Но только он попытался уйти наперерез, как его смяли, развернули в нужную сторону и потащили за собой по эскалатору наверх. И сверху уже другой голос, хорошо поставленный баритон, наставлял и предостерегал: «…Будьте бдительны! Уровень террористический угрозы в стране как никогда высок… В этой связи просим граждан проявлять гражданское самосознание и сообщать в компетентные органы обо всех подозрительных лицах, замеченных в аэропортах, железнодорожных вокзалах, метро и других местах массового скопления людей…».
«Молодая республика Советов в кольце врагов! Заааколебали!» — прорезался ломкий насмешливый голос за спиной. И захотел оглянуться, посмотреть на того, единственного, кто возразил. Остановил женский шепот: «Тише ты!.. У тебя последний курс… Сначала диплом, потом…» Его мать когда-то тоже вот так предупреждала: не высовывайся! Да разве только она. Помнится, и старик Вольский остерегал бодаться с властью, а он советов не слушал, теперь и жаловаться некому…
Наверху он отполз в сторону и, отдышавшись, повернул назад. Надо как можно быстрее покинуть столицу и найти место, где можно переждать до утра. Но где искать такое укрытие? Он не имеет права просить помощи ни у самых близких людей, ни у самых дальних знакомцев. Может, и журналистов не стоит втягивать в свои дела? Сам всё затеял, сам должен и выбираться. Если откажут в помощи на радиостанции, то так всё и будет…
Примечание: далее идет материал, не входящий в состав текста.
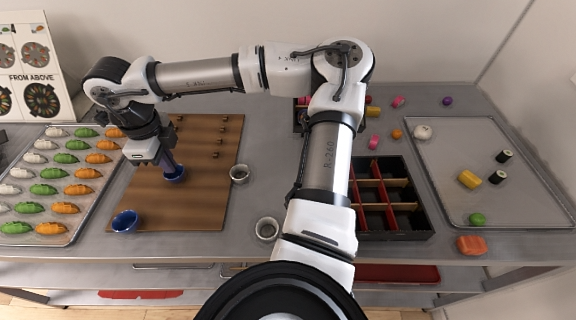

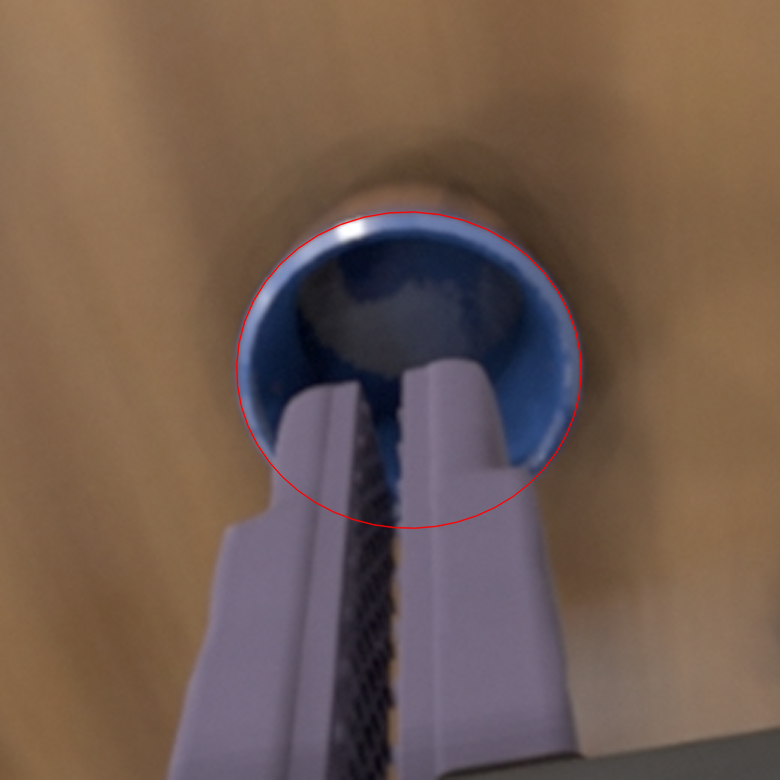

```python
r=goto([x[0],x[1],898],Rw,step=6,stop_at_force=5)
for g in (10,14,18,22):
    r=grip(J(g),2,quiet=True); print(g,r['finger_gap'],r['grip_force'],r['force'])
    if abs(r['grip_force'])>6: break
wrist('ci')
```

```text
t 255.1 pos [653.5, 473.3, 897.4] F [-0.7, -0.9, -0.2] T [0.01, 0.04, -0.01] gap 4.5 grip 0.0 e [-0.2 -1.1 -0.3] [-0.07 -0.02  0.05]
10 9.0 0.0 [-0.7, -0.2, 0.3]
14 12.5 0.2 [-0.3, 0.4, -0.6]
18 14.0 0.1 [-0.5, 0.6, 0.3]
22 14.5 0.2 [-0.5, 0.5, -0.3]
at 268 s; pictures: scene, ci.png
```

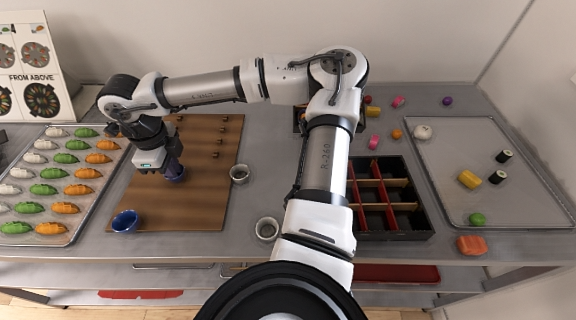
Но что тогда тянешь, давай, соображай быстрее, а то трудовой народ уже схлынул, и бесцельные метания по тушинскому пятачку скоро вызовут подозрения. А вот и патруль! И ещё один справа. Пойти прямо на них? Остынь, никаких показательных акций! И скромнее будь, скромнее, надо отойти влево, вот за эту машину, за белый автобус. У автобуса он обернулся и с облегчением выдохнул: милиционеры занялись делом — остановили какую-то большую пеструю семью с багажом. Но эта передышка ненадолго, ему надо немедленно уехать, неважно куда, в какой-нибудь городок поблизости. Он ещё в растерянности озирался по сторонам, когда глаз выхватил выруливавший на противоположной стороне площади автобус — 542-й, до Красногорска. Вот куда он поедет — в этот славный городок — и будет там минут через двадцать.
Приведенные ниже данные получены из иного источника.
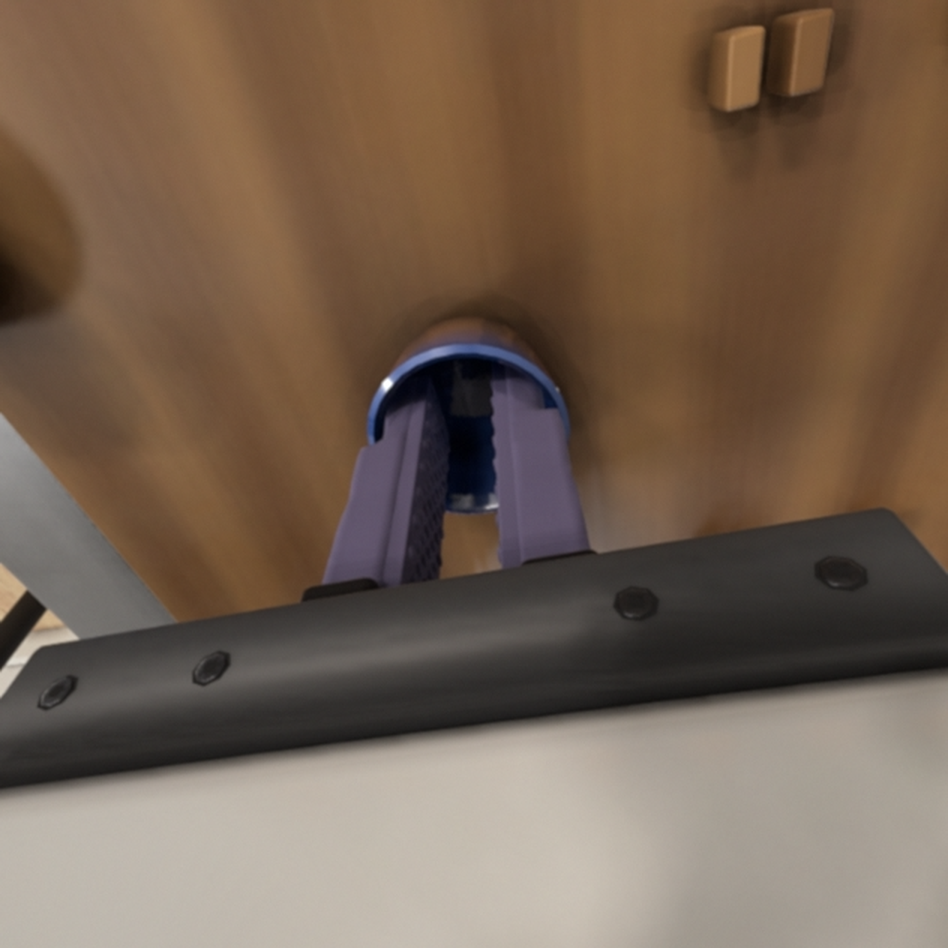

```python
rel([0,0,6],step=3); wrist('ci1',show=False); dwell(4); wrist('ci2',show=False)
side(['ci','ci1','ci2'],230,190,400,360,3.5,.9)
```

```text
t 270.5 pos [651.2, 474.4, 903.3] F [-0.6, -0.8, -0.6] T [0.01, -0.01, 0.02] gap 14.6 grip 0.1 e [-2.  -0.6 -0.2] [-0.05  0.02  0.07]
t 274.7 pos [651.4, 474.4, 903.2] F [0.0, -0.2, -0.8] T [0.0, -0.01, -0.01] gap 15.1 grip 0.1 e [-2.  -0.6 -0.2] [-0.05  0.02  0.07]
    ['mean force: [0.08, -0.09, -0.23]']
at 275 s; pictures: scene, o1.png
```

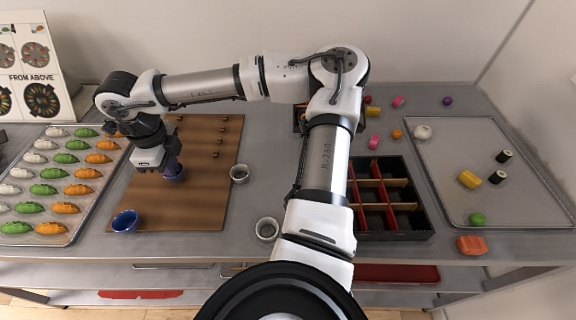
Но в Красногорск автобус добрался только через полтора часа. И он не стал ехать на другой конец города, сошёл на остановке у киноархива, где-то здесь, помнится, должна быть и железнодорожная платформа, вот поблизости от неё он как-нибудь и перебьётся до утра. И пока раздумывал, куда идти: вправо или влево, к остановке подъехала патрульная машина, и пришлось свернуть с Волоколамского шоссе на какую-то улицу, потом ещё на одну и скоро вышел к усадебному парку. Если это тот парк, где он бывал в юности, то это почти лес, там легко затеряться, вот и лавочки есть. Да, ложиться на лавочку можно, но только в беспамятстве. Но никаких парков, подъездов, дворов. И спать нельзя, всё может сорваться из-за какой-то ерунды! Ничего, ничего, как-нибудь он переходит эту ночь, перетолчется! На том конце города, помнится, есть военный госпиталь, он дойдет туда, потом повернет обратно, а там одна за другой пойдут электрички. Надо только найти магазин и купить еды, с ней будет как-то веселее.
Но поблизости никакого торгового заведения не было, пришлось вернуться к архиву, перейти улицу как раз напротив стоянки такси и вклиниться вглубь жилых кварталов. Он всё шел и шел, с тревогой отмечая, как быстро темнеет, а когда зажглись фонари, то будто и вовсе наступила ночь. И только тусклый электрический свет редкими пятнами ложился на тротуар и освещал дорогу, и было бездомно, неуютно, тревожно. Но вот впереди большие витринные окна, они ярко и зазывно горят, и ноги сами пошли быстрее. Точно, магазин! Он потянул за витую ручку, высокая дверь почему-то не поддалась, пришлось дёрнуть двумя руками — нет, закрыто!
Но не успел он отойти, как дверь приоткрылась, и оттуда выглянул расхристанный парень лет тридцати пяти: длинные путаные волосы, синий халат, под ним только короткие светлые брюки и голая грудь.
— Ты чё дёргаешь, я те подёргаю! Не видишь, закрыто!
— Закрыто, так закрыто! Но здесь ясно указано, что вы должны ещё работать, — разозлился беглец.